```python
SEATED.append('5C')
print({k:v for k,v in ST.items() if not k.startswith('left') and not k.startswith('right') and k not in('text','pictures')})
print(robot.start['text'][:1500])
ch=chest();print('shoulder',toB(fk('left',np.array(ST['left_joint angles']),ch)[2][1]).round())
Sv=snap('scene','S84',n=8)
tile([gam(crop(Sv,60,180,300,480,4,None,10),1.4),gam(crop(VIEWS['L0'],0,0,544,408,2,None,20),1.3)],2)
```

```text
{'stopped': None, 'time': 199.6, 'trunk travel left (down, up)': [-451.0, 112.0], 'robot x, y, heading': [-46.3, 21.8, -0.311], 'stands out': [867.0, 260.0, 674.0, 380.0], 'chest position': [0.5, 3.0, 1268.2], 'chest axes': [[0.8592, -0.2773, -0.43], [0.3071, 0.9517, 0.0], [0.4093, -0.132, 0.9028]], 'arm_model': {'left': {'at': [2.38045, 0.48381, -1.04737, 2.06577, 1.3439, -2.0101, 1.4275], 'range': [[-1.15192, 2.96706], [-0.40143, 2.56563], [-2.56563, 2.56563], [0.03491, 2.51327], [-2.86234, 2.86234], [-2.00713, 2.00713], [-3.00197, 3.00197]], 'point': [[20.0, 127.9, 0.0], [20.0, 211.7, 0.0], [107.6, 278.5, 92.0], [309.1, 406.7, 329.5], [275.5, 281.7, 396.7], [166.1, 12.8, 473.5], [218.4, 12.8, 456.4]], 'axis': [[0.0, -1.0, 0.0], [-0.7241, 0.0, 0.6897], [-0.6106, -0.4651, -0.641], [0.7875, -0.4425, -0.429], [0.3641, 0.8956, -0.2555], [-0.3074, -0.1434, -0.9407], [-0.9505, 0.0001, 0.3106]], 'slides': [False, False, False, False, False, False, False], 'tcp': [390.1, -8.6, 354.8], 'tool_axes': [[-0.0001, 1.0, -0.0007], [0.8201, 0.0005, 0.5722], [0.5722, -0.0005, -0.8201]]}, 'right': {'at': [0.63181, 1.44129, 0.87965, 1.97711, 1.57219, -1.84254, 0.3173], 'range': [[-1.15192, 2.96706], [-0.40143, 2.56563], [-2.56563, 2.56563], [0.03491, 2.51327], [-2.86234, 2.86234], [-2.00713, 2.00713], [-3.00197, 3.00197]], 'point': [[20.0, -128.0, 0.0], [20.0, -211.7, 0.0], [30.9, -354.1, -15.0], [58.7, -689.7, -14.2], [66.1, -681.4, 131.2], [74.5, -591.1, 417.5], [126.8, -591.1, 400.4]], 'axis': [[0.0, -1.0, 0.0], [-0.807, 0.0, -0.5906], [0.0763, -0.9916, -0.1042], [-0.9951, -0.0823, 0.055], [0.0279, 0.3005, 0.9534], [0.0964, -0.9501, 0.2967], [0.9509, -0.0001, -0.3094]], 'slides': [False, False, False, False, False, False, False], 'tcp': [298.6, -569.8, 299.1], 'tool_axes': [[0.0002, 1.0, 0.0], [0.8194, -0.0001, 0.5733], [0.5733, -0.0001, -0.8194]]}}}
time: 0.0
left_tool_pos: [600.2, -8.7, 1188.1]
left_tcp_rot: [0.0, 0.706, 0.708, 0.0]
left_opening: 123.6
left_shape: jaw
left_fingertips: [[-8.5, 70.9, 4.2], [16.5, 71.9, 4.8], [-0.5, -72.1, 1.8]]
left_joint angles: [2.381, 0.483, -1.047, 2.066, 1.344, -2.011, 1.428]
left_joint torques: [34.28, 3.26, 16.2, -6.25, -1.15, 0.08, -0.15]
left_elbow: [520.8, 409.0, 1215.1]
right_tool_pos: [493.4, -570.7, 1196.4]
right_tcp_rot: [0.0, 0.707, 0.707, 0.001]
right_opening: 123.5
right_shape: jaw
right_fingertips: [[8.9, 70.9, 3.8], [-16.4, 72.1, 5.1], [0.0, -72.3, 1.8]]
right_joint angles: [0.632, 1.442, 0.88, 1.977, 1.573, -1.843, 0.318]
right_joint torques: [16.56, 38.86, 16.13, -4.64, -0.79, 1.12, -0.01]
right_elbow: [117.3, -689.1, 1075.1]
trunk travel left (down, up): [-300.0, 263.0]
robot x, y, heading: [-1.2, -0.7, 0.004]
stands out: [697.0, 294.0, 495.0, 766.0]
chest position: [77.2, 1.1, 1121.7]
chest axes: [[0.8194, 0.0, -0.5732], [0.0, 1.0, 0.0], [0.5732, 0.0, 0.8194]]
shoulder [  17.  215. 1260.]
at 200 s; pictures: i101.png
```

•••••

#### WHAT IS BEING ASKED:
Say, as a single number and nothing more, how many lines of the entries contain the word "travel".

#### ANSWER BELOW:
2